John Bucknall

Personal information
- Full name: John Bucknall

Playing information
- Position: Second-row, Prop
Club
| Years | Team | Pld | T | G | FG | P |
| 1969–73 | Manly-Warringah | 55 | 2 | 0 | 0 | 6 |
Representative
| Years | Team | Pld | T | G | FG | P |
| 1973 | New South Wales | 1 | 0 | 0 | 0 | 0 |
- Source: As of 5 April 2019

= John Bucknall =

Australian rugby league footballer

John Bucknall is an Australian former rugby league footballer who played in 1960s and 1970s. He played for Manly-Warringah in the New South Wales Rugby League (NSWRL) competition.

==Playing career==
Bucknall made his first grade debut for Manly in 1969. In 1970, Manly reached the grand final against South Sydney. Bucknall played at second-row in the grand final and is best remembered for playing in this match. During the first half, Bucknall punched Souths captain John Sattler in the face during an off the ball incident breaking Sattler's jaw. Sattler then told teammate Mike Cleary "Hold me up so they don't know I'm hurt". Souths led the grand final at the half time break and it was only then that the Souths players learnt of Sattler's injury.

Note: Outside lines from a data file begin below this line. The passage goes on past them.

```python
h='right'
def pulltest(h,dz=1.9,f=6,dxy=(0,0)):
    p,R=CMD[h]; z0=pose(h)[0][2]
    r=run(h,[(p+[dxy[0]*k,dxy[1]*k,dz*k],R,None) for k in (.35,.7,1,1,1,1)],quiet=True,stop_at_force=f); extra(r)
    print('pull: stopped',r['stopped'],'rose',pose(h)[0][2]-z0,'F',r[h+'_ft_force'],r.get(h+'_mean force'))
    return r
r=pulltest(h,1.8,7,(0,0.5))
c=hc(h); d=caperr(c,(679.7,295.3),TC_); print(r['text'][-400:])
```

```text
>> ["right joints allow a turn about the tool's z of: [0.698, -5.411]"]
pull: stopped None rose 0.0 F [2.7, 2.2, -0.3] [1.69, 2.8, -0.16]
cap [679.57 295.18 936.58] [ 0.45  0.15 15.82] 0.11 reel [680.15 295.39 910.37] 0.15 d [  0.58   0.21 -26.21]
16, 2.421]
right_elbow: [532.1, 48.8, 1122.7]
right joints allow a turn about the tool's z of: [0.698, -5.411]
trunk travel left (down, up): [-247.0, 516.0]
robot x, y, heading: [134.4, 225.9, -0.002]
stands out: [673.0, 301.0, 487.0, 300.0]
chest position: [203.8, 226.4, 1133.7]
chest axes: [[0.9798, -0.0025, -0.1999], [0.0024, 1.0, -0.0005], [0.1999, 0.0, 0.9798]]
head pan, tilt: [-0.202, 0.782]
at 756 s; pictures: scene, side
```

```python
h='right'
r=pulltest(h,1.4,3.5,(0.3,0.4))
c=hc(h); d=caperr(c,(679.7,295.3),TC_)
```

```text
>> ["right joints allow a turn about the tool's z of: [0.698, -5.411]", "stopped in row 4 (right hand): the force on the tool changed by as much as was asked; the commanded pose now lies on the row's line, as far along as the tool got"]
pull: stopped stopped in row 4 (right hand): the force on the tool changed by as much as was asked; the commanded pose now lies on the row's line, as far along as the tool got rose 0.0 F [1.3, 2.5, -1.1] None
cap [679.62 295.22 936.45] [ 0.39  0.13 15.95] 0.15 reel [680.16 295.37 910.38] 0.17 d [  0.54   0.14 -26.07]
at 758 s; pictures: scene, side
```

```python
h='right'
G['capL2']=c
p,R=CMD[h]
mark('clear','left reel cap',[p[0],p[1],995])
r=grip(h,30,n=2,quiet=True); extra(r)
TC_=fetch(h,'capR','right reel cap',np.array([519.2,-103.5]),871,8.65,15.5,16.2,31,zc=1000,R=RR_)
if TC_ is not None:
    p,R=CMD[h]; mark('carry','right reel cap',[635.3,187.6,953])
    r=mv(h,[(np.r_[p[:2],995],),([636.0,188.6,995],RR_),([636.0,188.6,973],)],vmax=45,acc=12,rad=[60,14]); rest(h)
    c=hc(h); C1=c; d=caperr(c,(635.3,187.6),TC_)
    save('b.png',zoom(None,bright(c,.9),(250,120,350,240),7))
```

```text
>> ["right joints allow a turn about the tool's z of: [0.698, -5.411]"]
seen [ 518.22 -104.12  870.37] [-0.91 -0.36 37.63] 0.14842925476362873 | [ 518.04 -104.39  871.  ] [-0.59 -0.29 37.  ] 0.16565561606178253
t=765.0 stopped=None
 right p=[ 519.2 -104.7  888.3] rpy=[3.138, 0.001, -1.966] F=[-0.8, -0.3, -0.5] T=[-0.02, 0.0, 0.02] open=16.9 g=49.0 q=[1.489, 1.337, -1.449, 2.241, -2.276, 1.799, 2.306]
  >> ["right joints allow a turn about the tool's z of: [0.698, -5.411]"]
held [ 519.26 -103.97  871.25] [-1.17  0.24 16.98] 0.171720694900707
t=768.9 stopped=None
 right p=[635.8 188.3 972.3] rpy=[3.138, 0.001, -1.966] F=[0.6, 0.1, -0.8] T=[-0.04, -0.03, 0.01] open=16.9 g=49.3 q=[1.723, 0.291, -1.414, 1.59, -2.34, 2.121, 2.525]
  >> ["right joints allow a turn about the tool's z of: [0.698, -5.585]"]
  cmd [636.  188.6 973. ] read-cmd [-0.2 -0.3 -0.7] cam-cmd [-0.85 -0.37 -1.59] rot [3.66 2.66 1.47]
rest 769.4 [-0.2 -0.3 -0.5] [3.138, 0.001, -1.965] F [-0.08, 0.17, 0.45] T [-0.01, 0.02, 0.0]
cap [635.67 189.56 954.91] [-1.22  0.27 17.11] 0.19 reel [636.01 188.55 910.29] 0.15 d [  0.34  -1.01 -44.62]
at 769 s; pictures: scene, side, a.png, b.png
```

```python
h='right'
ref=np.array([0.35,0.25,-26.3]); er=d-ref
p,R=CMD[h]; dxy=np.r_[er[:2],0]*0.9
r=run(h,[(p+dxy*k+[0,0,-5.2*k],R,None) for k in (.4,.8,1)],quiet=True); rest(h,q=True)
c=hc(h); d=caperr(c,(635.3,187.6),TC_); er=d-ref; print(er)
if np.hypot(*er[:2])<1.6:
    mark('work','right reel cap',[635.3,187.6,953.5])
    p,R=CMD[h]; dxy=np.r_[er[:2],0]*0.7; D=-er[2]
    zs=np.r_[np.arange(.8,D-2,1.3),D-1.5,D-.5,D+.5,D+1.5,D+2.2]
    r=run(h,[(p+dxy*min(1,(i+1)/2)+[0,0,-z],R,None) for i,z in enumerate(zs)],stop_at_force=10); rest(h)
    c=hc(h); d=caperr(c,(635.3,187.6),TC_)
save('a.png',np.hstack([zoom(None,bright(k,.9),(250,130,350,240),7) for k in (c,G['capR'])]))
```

In the second half, Bucknall was targeted by the South Sydney players and Manly went on to lose the grand final 23–12. Bucknall did not play any games for Manly in 1971 but returned to the side in 1972. Bucknall was not selected to play in Manly's maiden grand final victory over Eastern Suburbs.

In 1973, Bucknall was selected to play for New South Wales against Queensland. Manly also reached their second grand final in a row after claiming the minor premiership in 1973. Bucknall played from the bench in the 1973 NSWRL grand final against Cronulla-Sutherland as the club won its second premiership defeating Cronulla 10–7 in a bruising final. This would be Bucknall's last game for Manly and he retired as a premiership winning player.

==Post playing==
In 2014, John Sattler spoke to the Daily Telegraph and declared after 44 years that he had finally forgiven Bucknall for breaking his jaw in the 1970 grand final. Sattler said that he had never spoken to Bucknall after the match even though in the years since Bucknall had wanted to apologize and declare a truce. Sattler said "I wanted nothing to do with it, “Do I hate Bucknall? No, I don’t, Have I forgiven him? Yes, I have".